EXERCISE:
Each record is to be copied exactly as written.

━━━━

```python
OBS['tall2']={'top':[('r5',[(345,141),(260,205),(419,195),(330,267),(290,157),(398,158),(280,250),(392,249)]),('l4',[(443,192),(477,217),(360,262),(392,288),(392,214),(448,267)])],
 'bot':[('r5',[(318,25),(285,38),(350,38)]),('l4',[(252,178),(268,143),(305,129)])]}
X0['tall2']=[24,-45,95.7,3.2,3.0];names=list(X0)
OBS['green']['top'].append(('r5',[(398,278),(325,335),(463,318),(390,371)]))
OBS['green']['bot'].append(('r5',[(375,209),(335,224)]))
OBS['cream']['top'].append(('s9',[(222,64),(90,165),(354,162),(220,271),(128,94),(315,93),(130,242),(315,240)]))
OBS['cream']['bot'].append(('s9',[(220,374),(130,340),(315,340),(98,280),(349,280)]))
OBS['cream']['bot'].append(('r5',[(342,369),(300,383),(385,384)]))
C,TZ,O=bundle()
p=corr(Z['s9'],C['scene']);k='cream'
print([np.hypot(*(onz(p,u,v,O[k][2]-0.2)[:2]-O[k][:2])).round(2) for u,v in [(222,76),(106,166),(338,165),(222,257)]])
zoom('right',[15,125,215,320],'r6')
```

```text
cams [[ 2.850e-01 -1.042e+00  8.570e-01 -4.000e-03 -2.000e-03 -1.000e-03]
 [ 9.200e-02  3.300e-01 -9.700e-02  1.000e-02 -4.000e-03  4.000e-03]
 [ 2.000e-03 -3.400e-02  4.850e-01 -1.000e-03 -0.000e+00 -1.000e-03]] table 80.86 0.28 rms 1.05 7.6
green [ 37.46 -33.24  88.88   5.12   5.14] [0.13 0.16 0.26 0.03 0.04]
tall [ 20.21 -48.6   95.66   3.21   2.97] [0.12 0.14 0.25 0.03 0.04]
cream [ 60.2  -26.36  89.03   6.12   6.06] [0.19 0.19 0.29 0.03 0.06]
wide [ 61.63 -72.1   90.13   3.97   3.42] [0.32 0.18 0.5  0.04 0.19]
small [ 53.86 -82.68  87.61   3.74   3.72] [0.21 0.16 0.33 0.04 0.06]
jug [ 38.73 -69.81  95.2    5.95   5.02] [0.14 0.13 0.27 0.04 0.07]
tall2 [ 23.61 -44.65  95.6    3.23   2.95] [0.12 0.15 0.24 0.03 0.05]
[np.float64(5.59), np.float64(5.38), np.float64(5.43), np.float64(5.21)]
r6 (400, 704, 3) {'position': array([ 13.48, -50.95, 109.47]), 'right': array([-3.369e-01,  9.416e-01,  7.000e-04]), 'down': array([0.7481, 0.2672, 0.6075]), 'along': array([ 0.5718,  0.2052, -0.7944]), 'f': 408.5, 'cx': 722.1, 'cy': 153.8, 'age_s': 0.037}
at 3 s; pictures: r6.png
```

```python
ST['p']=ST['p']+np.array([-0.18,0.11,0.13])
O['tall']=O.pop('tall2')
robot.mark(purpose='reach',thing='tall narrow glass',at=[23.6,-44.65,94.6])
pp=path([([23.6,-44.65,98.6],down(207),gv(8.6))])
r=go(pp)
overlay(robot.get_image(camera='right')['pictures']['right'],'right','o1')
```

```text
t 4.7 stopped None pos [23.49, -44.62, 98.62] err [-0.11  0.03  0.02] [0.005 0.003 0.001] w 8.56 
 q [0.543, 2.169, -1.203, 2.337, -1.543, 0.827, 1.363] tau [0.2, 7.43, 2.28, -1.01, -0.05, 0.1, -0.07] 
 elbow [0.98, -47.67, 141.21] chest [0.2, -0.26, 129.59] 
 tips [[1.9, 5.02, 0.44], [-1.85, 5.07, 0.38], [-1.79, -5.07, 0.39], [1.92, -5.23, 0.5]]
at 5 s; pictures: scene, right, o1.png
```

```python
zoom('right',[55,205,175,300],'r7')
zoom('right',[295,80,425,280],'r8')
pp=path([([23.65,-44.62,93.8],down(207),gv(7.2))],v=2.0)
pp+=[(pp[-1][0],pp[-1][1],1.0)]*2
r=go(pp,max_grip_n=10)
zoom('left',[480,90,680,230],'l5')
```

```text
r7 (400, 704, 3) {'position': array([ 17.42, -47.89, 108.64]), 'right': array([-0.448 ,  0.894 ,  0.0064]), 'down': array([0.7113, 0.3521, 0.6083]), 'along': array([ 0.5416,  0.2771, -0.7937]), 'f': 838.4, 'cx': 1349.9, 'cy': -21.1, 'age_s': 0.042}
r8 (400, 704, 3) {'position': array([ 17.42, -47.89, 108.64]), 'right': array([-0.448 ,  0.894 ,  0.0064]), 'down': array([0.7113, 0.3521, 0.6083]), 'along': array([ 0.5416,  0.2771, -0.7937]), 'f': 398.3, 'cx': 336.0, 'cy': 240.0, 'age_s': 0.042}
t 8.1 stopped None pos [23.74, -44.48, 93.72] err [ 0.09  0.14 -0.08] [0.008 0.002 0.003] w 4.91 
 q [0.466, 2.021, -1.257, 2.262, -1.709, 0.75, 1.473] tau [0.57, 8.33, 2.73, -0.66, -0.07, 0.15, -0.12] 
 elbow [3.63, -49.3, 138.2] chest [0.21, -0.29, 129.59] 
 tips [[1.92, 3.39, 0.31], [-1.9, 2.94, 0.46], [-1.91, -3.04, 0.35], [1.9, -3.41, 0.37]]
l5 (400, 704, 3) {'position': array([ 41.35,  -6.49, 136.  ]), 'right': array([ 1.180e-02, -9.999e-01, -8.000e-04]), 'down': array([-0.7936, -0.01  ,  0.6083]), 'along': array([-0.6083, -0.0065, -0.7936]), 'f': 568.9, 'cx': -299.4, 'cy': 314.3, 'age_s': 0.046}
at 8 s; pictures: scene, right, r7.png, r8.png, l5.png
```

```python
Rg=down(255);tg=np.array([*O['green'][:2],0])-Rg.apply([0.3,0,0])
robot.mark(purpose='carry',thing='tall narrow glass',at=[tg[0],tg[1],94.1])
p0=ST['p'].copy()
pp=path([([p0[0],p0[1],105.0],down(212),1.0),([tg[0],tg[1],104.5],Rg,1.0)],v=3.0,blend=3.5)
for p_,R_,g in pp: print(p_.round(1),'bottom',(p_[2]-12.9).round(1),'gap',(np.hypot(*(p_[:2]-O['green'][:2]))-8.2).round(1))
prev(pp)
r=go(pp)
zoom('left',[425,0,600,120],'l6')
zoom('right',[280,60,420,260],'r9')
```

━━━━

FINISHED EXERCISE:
```python
OBS['tall2']={'top':[('r5',[(345,141),(260,205),(419,195),(330,267),(290,157),(398,158),(280,250),(392,249)]),('l4',[(443,192),(477,217),(360,262),(392,288),(392,214),(448,267)])],
 'bot':[('r5',[(318,25),(285,38),(350,38)]),('l4',[(252,178),(268,143),(305,129)])]}
X0['tall2']=[24,-45,95.7,3.2,3.0];names=list(X0)
OBS['green']['top'].append(('r5',[(398,278),(325,335),(463,318),(390,371)]))
OBS['green']['bot'].append(('r5',[(375,209),(335,224)]))
OBS['cream']['top'].append(('s9',[(222,64),(90,165),(354,162),(220,271),(128,94),(315,93),(130,242),(315,240)]))
OBS['cream']['bot'].append(('s9',[(220,374),(130,340),(315,340),(98,280),(349,280)]))
OBS['cream']['bot'].append(('r5',[(342,369),(300,383),(385,384)]))
C,TZ,O=bundle()
p=corr(Z['s9'],C['scene']);k='cream'
print([np.hypot(*(onz(p,u,v,O[k][2]-0.2)[:2]-O[k][:2])).round(2) for u,v in [(222,76),(106,166),(338,165),(222,257)]])
zoom('right',[15,125,215,320],'r6')
```

```text
cams [[ 2.850e-01 -1.042e+00  8.570e-01 -4.000e-03 -2.000e-03 -1.000e-03]
 [ 9.200e-02  3.300e-01 -9.700e-02  1.000e-02 -4.000e-03  4.000e-03]
 [ 2.000e-03 -3.400e-02  4.850e-01 -1.000e-03 -0.000e+00 -1.000e-03]] table 80.86 0.28 rms 1.05 7.6
green [ 37.46 -33.24  88.88   5.12   5.14] [0.13 0.16 0.26 0.03 0.04]
tall [ 20.21 -48.6   95.66   3.21   2.97] [0.12 0.14 0.25 0.03 0.04]
cream [ 60.2  -26.36  89.03   6.12   6.06] [0.19 0.19 0.29 0.03 0.06]
wide [ 61.63 -72.1   90.13   3.97   3.42] [0.32 0.18 0.5  0.04 0.19]
small [ 53.86 -82.68  87.61   3.74   3.72] [0.21 0.16 0.33 0.04 0.06]
jug [ 38.73 -69.81  95.2    5.95   5.02] [0.14 0.13 0.27 0.04 0.07]
tall2 [ 23.61 -44.65  95.6    3.23   2.95] [0.12 0.15 0.24 0.03 0.05]
[np.float64(5.59), np.float64(5.38), np.float64(5.43), np.float64(5.21)]
r6 (400, 704, 3) {'position': array([ 13.48, -50.95, 109.47]), 'right': array([-3.369e-01,  9.416e-01,  7.000e-04]), 'down': array([0.7481, 0.2672, 0.6075]), 'along': array([ 0.5718,  0.2052, -0.7944]), 'f': 408.5, 'cx': 722.1, 'cy': 153.8, 'age_s': 0.037}
at 3 s; pictures: r6.png
```

```python
ST['p']=ST['p']+np.array([-0.18,0.11,0.13])
O['tall']=O.pop('tall2')
robot.mark(purpose='reach',thing='tall narrow glass',at=[23.6,-44.65,94.6])
pp=path([([23.6,-44.65,98.6],down(207),gv(8.6))])
r=go(pp)
overlay(robot.get_image(camera='right')['pictures']['right'],'right','o1')
```

```text
t 4.7 stopped None pos [23.49, -44.62, 98.62] err [-0.11  0.03  0.02] [0.005 0.003 0.001] w 8.56 
 q [0.543, 2.169, -1.203, 2.337, -1.543, 0.827, 1.363] tau [0.2, 7.43, 2.28, -1.01, -0.05, 0.1, -0.07] 
 elbow [0.98, -47.67, 141.21] chest [0.2, -0.26, 129.59] 
 tips [[1.9, 5.02, 0.44], [-1.85, 5.07, 0.38], [-1.79, -5.07, 0.39], [1.92, -5.23, 0.5]]
at 5 s; pictures: scene, right, o1.png
```

```python
zoom('right',[55,205,175,300],'r7')
zoom('right',[295,80,425,280],'r8')
pp=path([([23.65,-44.62,93.8],down(207),gv(7.2))],v=2.0)
pp+=[(pp[-1][0],pp[-1][1],1.0)]*2
r=go(pp,max_grip_n=10)
zoom('left',[480,90,680,230],'l5')
```

```text
r7 (400, 704, 3) {'position': array([ 17.42, -47.89, 108.64]), 'right': array([-0.448 ,  0.894 ,  0.0064]), 'down': array([0.7113, 0.3521, 0.6083]), 'along': array([ 0.5416,  0.2771, -0.7937]), 'f': 838.4, 'cx': 1349.9, 'cy': -21.1, 'age_s': 0.042}
r8 (400, 704, 3) {'position': array([ 17.42, -47.89, 108.64]), 'right': array([-0.448 ,  0.894 ,  0.0064]), 'down': array([0.7113, 0.3521, 0.6083]), 'along': array([ 0.5416,  0.2771, -0.7937]), 'f': 398.3, 'cx': 336.0, 'cy': 240.0, 'age_s': 0.042}
t 8.1 stopped None pos [23.74, -44.48, 93.72] err [ 0.09  0.14 -0.08] [0.008 0.002 0.003] w 4.91 
 q [0.466, 2.021, -1.257, 2.262, -1.709, 0.75, 1.473] tau [0.57, 8.33, 2.73, -0.66, -0.07, 0.15, -0.12] 
 elbow [3.63, -49.3, 138.2] chest [0.21, -0.29, 129.59] 
 tips [[1.92, 3.39, 0.31], [-1.9, 2.94, 0.46], [-1.91, -3.04, 0.35], [1.9, -3.41, 0.37]]
l5 (400, 704, 3) {'position': array([ 41.35,  -6.49, 136.  ]), 'right': array([ 1.180e-02, -9.999e-01, -8.000e-04]), 'down': array([-0.7936, -0.01  ,  0.6083]), 'along': array([-0.6083, -0.0065, -0.7936]), 'f': 568.9, 'cx': -299.4, 'cy': 314.3, 'age_s': 0.046}
at 8 s; pictures: scene, right, r7.png, r8.png, l5.png
```

```python
Rg=down(255);tg=np.array([*O['green'][:2],0])-Rg.apply([0.3,0,0])
robot.mark(purpose='carry',thing='tall narrow glass',at=[tg[0],tg[1],94.1])
p0=ST['p'].copy()
pp=path([([p0[0],p0[1],105.0],down(212),1.0),([tg[0],tg[1],104.5],Rg,1.0)],v=3.0,blend=3.5)
for p_,R_,g in pp: print(p_.round(1),'bottom',(p_[2]-12.9).round(1),'gap',(np.hypot(*(p_[:2]-O['green'][:2]))-8.2).round(1))
prev(pp)
r=go(pp)
zoom('left',[425,0,600,120],'l6')
zoom('right',[280,60,420,260],'r9')
```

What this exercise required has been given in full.